Simulated Author's Rebuttal

2 responses · 0 unresolved

We thank the referee for the constructive comments and the recommendation of minor revision. Below we respond point-by-point to the two major comments.

read point-by-point responses
  1. Referee: [§3.2] §3.2 (definition of the confidence function): the claim that the function reliably separates useful gradient components from noise is load-bearing for both the sparsity benefit and the performance improvement, yet the precise functional form, any learned parameters, and the conditions under which it generalizes across models are not stated with sufficient precision to allow independent verification of the motivating assumption.

    Authors: We agree that the current presentation of the confidence function in §3.2 lacks the required precision. In the revised manuscript we will expand this section to state the exact functional form, specify any learned parameters, and articulate the conditions under which the function is expected to generalize across models and datasets. revision: yes

  2. Referee: [§5] §5 (experimental protocol): the reported superiority is presented without ablation isolating the contribution of the confidence function versus the sign operation alone, and without reporting variance across random seeds or hyperparameter sensitivity; this weakens the attribution of gains specifically to signADAM++.

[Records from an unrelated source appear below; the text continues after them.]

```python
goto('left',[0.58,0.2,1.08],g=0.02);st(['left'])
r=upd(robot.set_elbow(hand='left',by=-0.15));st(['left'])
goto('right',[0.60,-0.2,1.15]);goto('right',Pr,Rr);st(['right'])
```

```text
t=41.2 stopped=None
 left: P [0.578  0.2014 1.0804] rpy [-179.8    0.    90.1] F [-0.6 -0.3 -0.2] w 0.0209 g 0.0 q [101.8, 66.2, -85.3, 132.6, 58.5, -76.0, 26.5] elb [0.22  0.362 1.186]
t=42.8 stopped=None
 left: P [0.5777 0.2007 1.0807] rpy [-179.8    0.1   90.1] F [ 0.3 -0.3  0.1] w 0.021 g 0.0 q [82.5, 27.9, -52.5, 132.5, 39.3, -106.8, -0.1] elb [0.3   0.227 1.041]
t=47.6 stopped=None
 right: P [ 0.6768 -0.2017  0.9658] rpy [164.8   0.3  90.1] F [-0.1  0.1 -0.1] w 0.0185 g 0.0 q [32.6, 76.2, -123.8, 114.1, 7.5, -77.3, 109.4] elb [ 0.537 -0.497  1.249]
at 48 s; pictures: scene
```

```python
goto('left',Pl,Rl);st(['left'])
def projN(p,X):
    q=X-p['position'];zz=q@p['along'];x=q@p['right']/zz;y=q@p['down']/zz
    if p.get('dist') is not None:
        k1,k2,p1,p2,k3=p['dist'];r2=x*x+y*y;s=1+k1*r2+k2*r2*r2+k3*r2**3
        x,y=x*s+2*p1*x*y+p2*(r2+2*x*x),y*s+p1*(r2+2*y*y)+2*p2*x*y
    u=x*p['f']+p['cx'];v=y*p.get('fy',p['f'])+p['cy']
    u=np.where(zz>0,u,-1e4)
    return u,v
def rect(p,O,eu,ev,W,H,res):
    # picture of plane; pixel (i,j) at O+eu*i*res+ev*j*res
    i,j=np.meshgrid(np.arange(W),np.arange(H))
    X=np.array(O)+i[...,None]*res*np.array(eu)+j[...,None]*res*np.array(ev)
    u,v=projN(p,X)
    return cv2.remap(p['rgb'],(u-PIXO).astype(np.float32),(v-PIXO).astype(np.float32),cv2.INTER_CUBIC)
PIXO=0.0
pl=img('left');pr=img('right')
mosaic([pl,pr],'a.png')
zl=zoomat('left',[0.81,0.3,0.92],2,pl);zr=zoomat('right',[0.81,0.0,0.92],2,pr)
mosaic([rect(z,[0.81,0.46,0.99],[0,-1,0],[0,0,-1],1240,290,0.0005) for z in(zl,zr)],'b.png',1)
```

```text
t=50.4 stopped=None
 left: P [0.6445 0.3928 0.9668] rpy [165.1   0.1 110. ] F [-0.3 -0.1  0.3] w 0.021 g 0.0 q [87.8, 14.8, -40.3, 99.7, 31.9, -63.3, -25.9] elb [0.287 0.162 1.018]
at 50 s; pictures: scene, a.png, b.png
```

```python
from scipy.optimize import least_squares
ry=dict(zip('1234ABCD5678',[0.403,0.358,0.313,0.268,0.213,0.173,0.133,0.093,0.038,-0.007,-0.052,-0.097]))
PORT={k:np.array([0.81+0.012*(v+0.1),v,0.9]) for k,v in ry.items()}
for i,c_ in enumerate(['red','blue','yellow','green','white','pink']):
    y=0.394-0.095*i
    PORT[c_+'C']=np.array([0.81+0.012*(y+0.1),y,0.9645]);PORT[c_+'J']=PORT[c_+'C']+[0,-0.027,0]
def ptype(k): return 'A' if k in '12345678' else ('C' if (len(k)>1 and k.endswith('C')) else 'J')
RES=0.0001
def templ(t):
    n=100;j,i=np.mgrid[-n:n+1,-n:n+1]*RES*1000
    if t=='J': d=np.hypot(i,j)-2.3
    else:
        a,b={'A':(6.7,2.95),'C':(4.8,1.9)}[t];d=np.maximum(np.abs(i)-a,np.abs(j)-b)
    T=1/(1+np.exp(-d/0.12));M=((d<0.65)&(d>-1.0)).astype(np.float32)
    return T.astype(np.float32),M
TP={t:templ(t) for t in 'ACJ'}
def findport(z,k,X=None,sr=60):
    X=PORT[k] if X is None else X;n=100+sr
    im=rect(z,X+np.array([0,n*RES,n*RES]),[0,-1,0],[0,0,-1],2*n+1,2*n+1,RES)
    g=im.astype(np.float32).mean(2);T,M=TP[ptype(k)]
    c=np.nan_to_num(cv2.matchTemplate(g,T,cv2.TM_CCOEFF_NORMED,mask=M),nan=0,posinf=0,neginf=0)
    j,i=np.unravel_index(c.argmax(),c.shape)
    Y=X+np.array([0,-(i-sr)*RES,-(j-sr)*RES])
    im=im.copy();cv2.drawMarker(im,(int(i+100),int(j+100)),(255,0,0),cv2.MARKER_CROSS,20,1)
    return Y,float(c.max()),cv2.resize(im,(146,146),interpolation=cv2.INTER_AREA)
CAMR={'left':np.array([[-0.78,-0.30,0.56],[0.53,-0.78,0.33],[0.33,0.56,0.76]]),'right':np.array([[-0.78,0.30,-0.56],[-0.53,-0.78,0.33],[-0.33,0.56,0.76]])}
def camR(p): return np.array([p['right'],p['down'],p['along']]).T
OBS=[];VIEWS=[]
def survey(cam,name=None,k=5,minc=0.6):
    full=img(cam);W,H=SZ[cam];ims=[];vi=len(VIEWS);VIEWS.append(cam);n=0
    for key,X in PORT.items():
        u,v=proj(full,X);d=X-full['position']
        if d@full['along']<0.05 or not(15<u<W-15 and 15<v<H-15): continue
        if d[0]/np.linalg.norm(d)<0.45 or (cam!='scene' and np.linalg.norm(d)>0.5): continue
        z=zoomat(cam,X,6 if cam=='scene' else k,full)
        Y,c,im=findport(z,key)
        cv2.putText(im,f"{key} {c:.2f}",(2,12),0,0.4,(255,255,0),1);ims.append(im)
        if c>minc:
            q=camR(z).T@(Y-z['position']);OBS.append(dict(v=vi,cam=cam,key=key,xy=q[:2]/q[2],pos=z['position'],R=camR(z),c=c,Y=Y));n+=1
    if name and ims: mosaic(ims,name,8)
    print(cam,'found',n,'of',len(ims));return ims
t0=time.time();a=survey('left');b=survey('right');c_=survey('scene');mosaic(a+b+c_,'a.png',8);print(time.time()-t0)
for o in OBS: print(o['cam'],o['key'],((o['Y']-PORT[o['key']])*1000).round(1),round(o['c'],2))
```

    Authors: We accept this assessment. The existing experiments compare the full algorithms against baselines but do not isolate the contribution of the confidence function from the sign operation, nor report variance over random seeds or hyper-parameter sensitivity. In the revision we will add the requested ablations together with standard deviations across multiple seeds. revision: yes

Circularity Check

0 steps flagged

No significant circularity in derivation chain

full rationale

The paper defines signADAM by adding the sign operation to ADAM and introduces a confidence function to produce sparser gradients in signADAM++. It states theoretical convergence guarantees separately from the empirical performance claims on multiple datasets and models. No equations, fitted parameters renamed as predictions, or self-citation chains are visible that would reduce any central result to its own inputs by construction. The derivation remains self-contained against external benchmarks.

Axiom & Free-Parameter Ledger

1 free parameters · 1 axioms · 1 invented entities

Based solely on the abstract; the confidence function and its parameters are introduced without upstream justification, and convergence is asserted under unspecified standard assumptions.

free parameters (1)
  • confidence function parameters
    The abstract states that a confidence function is defined to distinguish gradient components, implying tunable or learned parameters whose values are not specified.
axioms (1)
  • domain assumption Standard assumptions on stochastic gradients suffice for convergence of the proposed sign-based updates.
    The abstract claims theoretical convergence guarantees without detailing the assumptions.
invented entities (1)
  • confidence function no independent evidence
    purpose: To score gradient components and generate sparser updates that focus on the most different samples.
    Introduced in the abstract as the key addition for signADAM++.